4.10.2006

I want culture. I want to go to a ballet, or the opera, or a really great play. Well, I live in a major metropolitan area, so that should be easy, right? Well, a quick scan of the ads really doesn't inspire me. I should live in Europe, where there are heaps of ballet and opera companies, instead of one of each here. Well, one major company of each. Whine, whine, whine. Hell, even NYC would do it. It's that Sunday night feeling that creeps in when you're least expecting it. Maybe I'll go to the Art Institute this week. That's cultured, to say the least. I take so little advantage of all of the artistic opportunities available in the city.
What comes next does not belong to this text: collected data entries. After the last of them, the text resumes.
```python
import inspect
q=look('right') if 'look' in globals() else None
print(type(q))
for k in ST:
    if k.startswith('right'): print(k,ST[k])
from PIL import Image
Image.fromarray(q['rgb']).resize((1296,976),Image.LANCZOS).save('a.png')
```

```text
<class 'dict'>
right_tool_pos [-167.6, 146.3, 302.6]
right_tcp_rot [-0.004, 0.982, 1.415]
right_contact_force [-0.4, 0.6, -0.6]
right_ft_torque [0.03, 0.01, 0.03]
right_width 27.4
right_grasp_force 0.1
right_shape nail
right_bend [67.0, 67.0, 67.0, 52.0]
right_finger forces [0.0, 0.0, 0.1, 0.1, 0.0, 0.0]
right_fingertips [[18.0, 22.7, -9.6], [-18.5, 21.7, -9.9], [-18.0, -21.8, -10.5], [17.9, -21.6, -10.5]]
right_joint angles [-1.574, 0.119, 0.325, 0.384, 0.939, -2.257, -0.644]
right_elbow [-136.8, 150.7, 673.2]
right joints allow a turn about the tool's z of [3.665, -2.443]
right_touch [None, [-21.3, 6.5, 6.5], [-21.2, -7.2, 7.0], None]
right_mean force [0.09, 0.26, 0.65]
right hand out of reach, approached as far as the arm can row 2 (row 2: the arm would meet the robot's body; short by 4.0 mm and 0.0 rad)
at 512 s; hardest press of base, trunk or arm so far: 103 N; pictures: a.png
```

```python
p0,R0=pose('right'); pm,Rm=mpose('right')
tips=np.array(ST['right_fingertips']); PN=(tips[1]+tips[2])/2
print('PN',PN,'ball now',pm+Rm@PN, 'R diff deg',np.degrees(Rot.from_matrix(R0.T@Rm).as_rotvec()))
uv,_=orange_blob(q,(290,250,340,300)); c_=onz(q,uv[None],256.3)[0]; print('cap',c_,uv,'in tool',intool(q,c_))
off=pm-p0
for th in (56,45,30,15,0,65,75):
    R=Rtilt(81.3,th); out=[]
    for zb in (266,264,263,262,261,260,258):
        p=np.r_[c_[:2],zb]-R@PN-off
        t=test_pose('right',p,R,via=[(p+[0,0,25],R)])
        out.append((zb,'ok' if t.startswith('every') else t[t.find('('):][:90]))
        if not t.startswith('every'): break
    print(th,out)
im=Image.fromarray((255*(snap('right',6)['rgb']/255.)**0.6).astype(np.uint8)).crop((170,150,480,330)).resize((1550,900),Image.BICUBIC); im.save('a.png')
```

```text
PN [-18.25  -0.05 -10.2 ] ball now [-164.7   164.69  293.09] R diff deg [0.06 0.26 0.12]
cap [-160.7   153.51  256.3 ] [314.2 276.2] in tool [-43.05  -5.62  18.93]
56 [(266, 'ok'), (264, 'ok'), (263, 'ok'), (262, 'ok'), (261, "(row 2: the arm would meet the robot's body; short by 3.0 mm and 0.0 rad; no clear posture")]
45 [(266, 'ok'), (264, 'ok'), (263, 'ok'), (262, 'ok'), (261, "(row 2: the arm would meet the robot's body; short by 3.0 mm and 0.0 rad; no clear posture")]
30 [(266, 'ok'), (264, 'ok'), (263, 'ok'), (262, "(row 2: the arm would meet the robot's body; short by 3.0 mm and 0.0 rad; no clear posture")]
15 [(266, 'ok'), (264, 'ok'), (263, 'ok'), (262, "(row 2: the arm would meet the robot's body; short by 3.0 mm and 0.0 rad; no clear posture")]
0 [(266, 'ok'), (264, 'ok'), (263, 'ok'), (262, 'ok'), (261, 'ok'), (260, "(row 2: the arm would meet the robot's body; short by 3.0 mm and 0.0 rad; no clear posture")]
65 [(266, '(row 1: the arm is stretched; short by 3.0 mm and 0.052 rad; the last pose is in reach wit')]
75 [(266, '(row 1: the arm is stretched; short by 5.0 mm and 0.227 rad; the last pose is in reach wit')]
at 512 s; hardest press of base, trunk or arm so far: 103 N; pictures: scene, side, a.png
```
I've never been to the Goodman, for example, and I haven't been to a museum in town in years. I need something to recharge my artistic battery. Maybe I'll buy a copy of Einstein's Dreams and finally hang onto it for myself.
There's knitting, I suppose. I got bored on the train home the other day and actually read the general instructions at the front of one of my Colinette pattern books. It was very interesting. They advise going up a needle size for circular needles. Maybe I've been doing this unconsciously, since I generally swatch a size larger than the pattern specifies to start. I have a tight gauge, though nowhere near as tight as it used to be! Since I knit nearly all of my projects on circular needles these days, I'm surprised that I hadn't come across this bit of advice before. Maybe it's a Welsh knitting secret, or just so obvious to everyone but me that no one's mentioned it. Hmm. What the general advice should state is that Colinette yarns are dangerously addictive, especially to American knitters who are unfairly dependent upon the whims of the yarn's greedy importers. I've heard that it's hard to come by in the UK, since they export most of their stock, but I've resolved only to order it from there. I bought another Colinette pattern book (total now two) when I was at the young hip knitting shop. This was largely inspired by the shop model of a ribbed cardigan in Giotto, the yarn of my current project. As though I need another project in the lineup. Oh, about that current project. I detest knitting sleeves, but nearly all of my sweaters have them, so I am soldiering on through a pair of sleeves now. I had a little yardage freak-out and ordered another ball, but suspect that it may not be necessary. Well, better too much than too little.
Today, I was sitting at a high counter in the window of a coffee shop on Michigan Avenue. Yes, I've absorbed enough café culture to want to be near the window when possible. So, there I was, perched over a panini when a woman whizzed past on a Segway. Well, maybe whizzed isn't the correct word, since I think they move at a brisk walking pace at best. The Chicago Police Department has outfitted some of their beat cops with Segways, which amuses me to no end. Beat cops not actually walking their beat---blasphemy! Are they for low speed chases? It's just so absurd to see them scooting around dispensing parking tickets in the Loop. This woman, however, was not a cop, but wearing a tweed coat and carrying an expensive-looking purse. She was nonchalantly moving under borrowed power. I guess she caught my eye because she was at eye level with me as I sat at the counter. Very weird. Segways are the rickshaw of the 21st century, for rich people who are too damn lazy to walk anywhere. She was in her late twenties, too.
Chicago is a weird place somedays. Other days, fantastic. It's supposed to be spring now and the weather is almost coöperating. Lovely to look at today, but there was a sneaky cold wind blowing. I was fooled by that warm week at the beginning of March. There was even a warm day when the wind blew the sweet aroma of the chocolate factories of the Gallery District into the Loop. Such a warm, enticing scent.